27 febrero

El índice mundial de percepciones sobre corrupción en el sector público durante el 2017, dado a conocer la pasada semana por la organización no gubernamental Transparencia Internacional, ha reafirmado tanto el rango positivo que ocupa Costa Rica en esa escala, como la magnitud global del flagelo. En dos tercios de los 180 países y territorios sometidos a análisis, su grado es alto o muy alto. En la mayoría, los avances han sido nulos o muestran resultados excesivamente modestos. En este último grupo estamos nosotros, lo cual debe ser una señal de alerta y un acicate para seguir esforzándonos por ser un Estado con procesos de decisiones y adquisiciones cada vez más transparentes, eficientes y probos y por contar con instrumentos más robustos para luchar contra la impunidad.

La corrupción distorsiona el uso de los recursos públicos

El índice clasifica a los países y territorios según las percepciones de expertos y empresarios sobre el nivel de corrupción en el sector público, recogidas mediante distintos procedimientos. Emplea una escala de cero a 100, en la cual cero equivale a muy corrupto y 100 a muy transparente. A partir de este puntaje, establece una clasificación internacional. En la última edición, Costa Rica obtuvo una puntuación de 59, un punto por encima del 2016, y subió del lugar 41 al 38 entre los menos corruptos; es decir, estamos mejor que 142 participantes. Más aún, si analizamos los datos para varios años, se nota una ligera, pero sostenida, tendencia a la superación.

Todo lo anterior debe complacernos. La corrupción distorsiona el uso de los recursos públicos, debilita la institucionalidad, sesga las reglas del juego a favor de quienes la emplean, vulnera el nivel de vida, reduce la competitividad y desestimula las inversiones, sobre todo de empresas responsables, las que más necesitamos. Sin embargo, 59 puntos y el puesto 38 entre 180 no son suficientes. Por ejemplo, dos países latinoamericanos muestran resultados sustancialmente mejores: Uruguay, con 70 puntos y la posición 23, y Chile, con 67 puntos y el lugar 26. También nos superan Barbados y Bahamas, en el Caribe. Si ellos han logrado posiciones tan significativas, debemos aspirar, al menos, a emularlos.

En su publicación, Transparencia Internacional plantea una conclusión muy reveladora: “Los países donde son más frágiles las garantías para la prensa y las organizaciones no gubernamentales (ONG) en general presentan también los peores índices de corrupción”. Es decir, existen importantes grados de correlación entre la honestidad, la transparencia y la lucha contra la impunidad, por un lado, y el respeto a los derechos civiles y políticos, por el otro.

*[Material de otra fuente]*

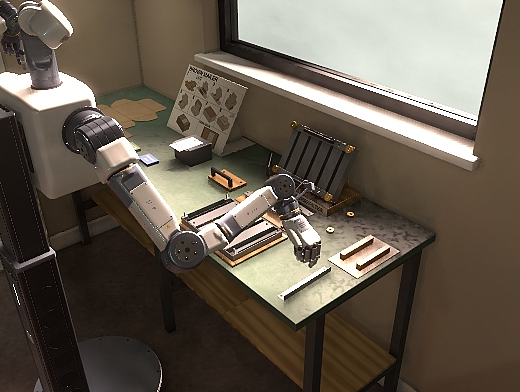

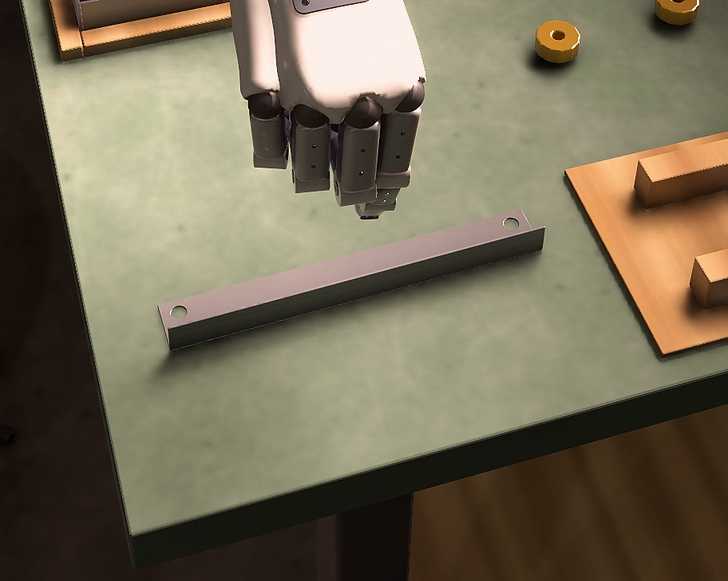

Por esto no sorprende que Nueva Zelanda y Dinamarca hayan ocupado las primeras posiciones, con puntuaciones de 89 y 88, respectivamente, y que Siria, Sudán del Sur y Somalia estén en los puestos más bajos, con puntuaciones de 14, 12 y 9. En nuestro hemisferio, Venezuela se lleva el dudoso “premio” de ser el más corrupto, con apenas 18 puntos y el puesto 169, seguida, en la escala descendente, por Haití y Nicaragua.

Transparencia Internacional plantea una serie de recomendaciones como antídotos contra la corrupción. Recomienda que los gobiernos y empresas hagan más para estimular la libertad de expresión, los medios de prensa independientes, el disenso político y la acción de la sociedad civil; que se minimicen las regulaciones sobre los medios; que se promueva el libre acceso a la información de interés público, incluyendo su divulgación proactiva por parte de negocios y empresas en formatos digitales abiertos, y que la protección de las libertades públicas esté alineada con los tratados y mejores prácticas internacionales.

Es algo que tomar muy en cuenta siempre, pero, particularmente, en esta época electoral. Porque si bien es cierto nuestro país muestra desempeños sólidos en todas estas materias, si no los consolidamos, protegemos y mejoramos, perderemos todos.